Trinosophes First Fundraiser for Two Rooms Records and Three Fold Press
Poetry readings by Isaac Pickell, kim d. hunter, Robert Laidler
Friday, September 29 at 6 pm at Trinosophes, 1464 Gratiot Avenue, Detroit

Isaac Pickell is a poet and PhD student in Detroit, where he teaches and studies the borderlands of Black literature. He is the author of the chapbook everything saved will be last (Black Lawrence Press, 2021) and It’s not over once you figure it out, a full-length collection forthcoming from Black Ocean in 2023. His most recent work can be found in Crazyhorse, Denver Quarterly, and Passages North.

Robert Laidler, Assistant Professor of Teaching in the Wayne State Department of English, is the author of a poetic libretto, The Fallen Petals of Nameless Flowers, which premiered at Chamber Music Detroit in 2022. He earned his MFA in poetry from the University of Michigan.

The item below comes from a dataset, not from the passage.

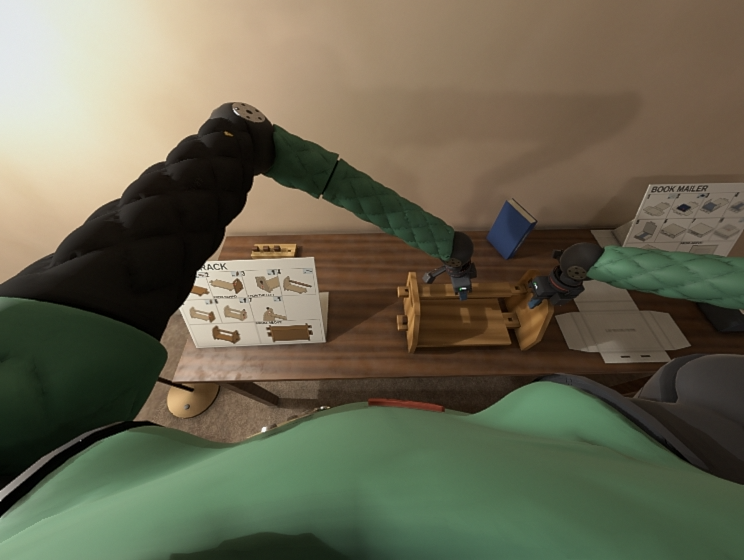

Based in Detroit, where he works for social justice groups in Michigan, kim d. hunter is a poet and prose writer. He is the author of a collection of short stories, The Official Report on Human Activity (Wayne State University, 2018), and two books of poetry: edge of the time zone (White Print Inc., 2009) and borne on slow knives (Past Tents, 2001). He co-directed the Woodward Line Poetry Series for thirteen years and holds a 2012 Kresge Literary Arts Fellowship.

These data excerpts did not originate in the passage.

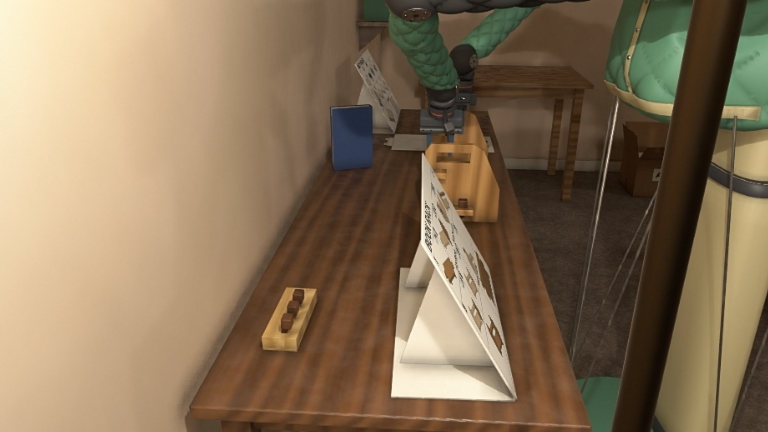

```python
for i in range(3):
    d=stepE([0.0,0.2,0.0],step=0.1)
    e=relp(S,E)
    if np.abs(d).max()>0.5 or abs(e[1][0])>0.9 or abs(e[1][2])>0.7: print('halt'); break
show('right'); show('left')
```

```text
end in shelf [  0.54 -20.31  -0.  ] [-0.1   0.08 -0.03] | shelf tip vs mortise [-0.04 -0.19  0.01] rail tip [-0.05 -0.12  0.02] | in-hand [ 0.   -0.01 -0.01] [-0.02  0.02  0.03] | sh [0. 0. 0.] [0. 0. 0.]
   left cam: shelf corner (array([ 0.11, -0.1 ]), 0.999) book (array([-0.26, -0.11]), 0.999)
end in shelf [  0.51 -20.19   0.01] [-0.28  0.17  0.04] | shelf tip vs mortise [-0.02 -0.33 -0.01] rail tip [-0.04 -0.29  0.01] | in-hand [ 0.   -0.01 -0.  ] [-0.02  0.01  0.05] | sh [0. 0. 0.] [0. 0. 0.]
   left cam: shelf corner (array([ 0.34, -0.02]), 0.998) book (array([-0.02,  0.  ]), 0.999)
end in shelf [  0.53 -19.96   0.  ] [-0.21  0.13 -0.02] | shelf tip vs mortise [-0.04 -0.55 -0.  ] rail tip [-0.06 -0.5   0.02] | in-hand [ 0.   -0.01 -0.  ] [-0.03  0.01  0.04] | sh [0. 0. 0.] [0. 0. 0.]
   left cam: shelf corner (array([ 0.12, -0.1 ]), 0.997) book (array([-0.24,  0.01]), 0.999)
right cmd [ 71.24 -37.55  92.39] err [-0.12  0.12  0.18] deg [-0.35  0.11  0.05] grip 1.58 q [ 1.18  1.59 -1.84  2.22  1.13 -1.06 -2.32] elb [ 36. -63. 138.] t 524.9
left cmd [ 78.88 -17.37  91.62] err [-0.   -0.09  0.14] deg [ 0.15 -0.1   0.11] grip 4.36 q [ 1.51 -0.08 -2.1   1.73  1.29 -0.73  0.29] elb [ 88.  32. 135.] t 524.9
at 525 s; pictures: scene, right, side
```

Because this event is a fundraiser generating support for our free, online arts and literary journal, we appreciate contributions of $15 at the door, which buys you a ticket to stay beyond the reading and enjoy an evening also featuring music, refreshments and a raffle.






Dissidence: Exiled Writers on Resistance and Risk
Reading and discussion with Pwaangulongii Dauod, Dmitry Bykov, Pedro X. Molina, Anouar Rahmani
Friday, September 16 at 7 pm at Trinosophes, 1464 Gratiot Avenue, Detroit

City of Asylum Detroit kicks off the first ever Cities of Asylum Solidarity Tour, an annual panel of writers, artists, musicians, and journalists who have been attacked, imprisoned, and censored because of their work. This year’s theme is “Dissidence: Exiled Writers on Resistance and Risk.”

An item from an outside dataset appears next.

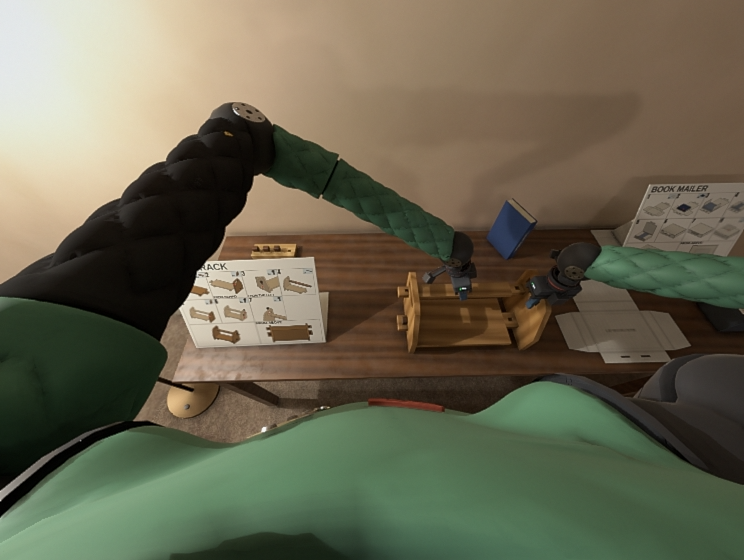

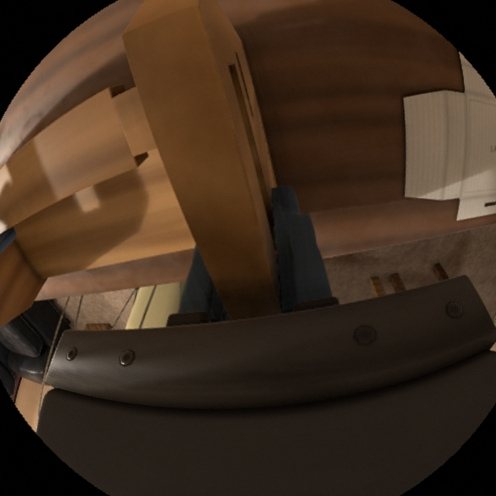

Cities of Asylum, a safe haven network to protect writers’ freedom of expression and physical safety, was inspired by Salman Rushdie, who suffered an attempted assassination last month. City of Asylum Detroit is the newest of four branches in the US to adapt this mission to their local context. Since opening their doors in 2020, they’ve brought feminist Burmese poet Pencilio, queer Nigerian novelist Pwaangulongii Dauod, Haitian photojournalist Dieu-Nalio Chery and Haitian videographer Mathide Chery Debel to safety.

Dissidence panelists will include essayist Pwaangulongii Dauod, who received death threats for writing about queer culture in Nigeria; poet Dmitry Bykov, who nearly died in a poisoning, then was banned from teaching or appearing on Russian TV; political cartoonist Pedro X. Molina, who watched Nicaraguan state forces jail his colleagues and occupy his newspaper's offices; and novelist Anouar Rahmani, who was threatened with imprisonment for writing about human rights in Algeria.

All four were forced to flee their homelands, and all four found safe haven in a City of Asylum in the United States.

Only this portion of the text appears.